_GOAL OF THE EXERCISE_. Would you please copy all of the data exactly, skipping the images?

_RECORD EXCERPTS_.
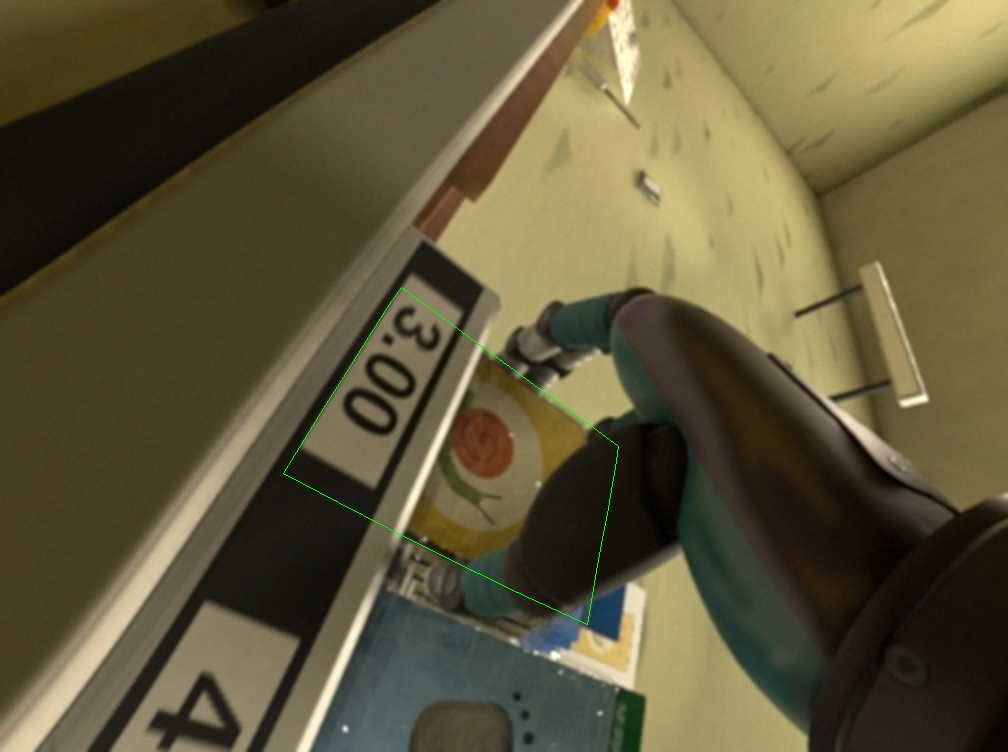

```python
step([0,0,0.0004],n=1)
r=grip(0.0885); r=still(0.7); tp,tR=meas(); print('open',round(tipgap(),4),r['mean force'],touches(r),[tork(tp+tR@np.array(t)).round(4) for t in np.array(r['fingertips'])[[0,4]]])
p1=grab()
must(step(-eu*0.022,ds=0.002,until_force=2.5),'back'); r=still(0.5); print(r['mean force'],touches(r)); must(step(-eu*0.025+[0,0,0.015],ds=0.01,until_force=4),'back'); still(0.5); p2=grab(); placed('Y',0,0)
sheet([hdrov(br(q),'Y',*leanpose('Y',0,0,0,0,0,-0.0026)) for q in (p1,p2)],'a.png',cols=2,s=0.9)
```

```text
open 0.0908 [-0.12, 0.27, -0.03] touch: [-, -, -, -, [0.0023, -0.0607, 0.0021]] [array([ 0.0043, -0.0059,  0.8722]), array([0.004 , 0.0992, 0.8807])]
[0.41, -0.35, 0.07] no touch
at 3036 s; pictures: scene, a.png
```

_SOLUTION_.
```python
step([0,0,0.0004],n=1)
r=grip(0.0885); r=still(0.7); tp,tR=meas(); print('open',round(tipgap(),4),r['mean force'],touches(r),[tork(tp+tR@np.array(t)).round(4) for t in np.array(r['fingertips'])[[0,4]]])
p1=grab()
must(step(-eu*0.022,ds=0.002,until_force=2.5),'back'); r=still(0.5); print(r['mean force'],touches(r)); must(step(-eu*0.025+[0,0,0.015],ds=0.01,until_force=4),'back'); still(0.5); p2=grab(); placed('Y',0,0)
sheet([hdrov(br(q),'Y',*leanpose('Y',0,0,0,0,0,-0.0026)) for q in (p1,p2)],'a.png',cols=2,s=0.9)
```

```text
open 0.0908 [-0.12, 0.27, -0.03] touch: [-, -, -, -, [0.0023, -0.0607, 0.0021]] [array([ 0.0043, -0.0059,  0.8722]), array([0.004 , 0.0992, 0.8807])]
[0.41, -0.35, 0.07] no touch
at 3036 s; pictures: scene, a.png
```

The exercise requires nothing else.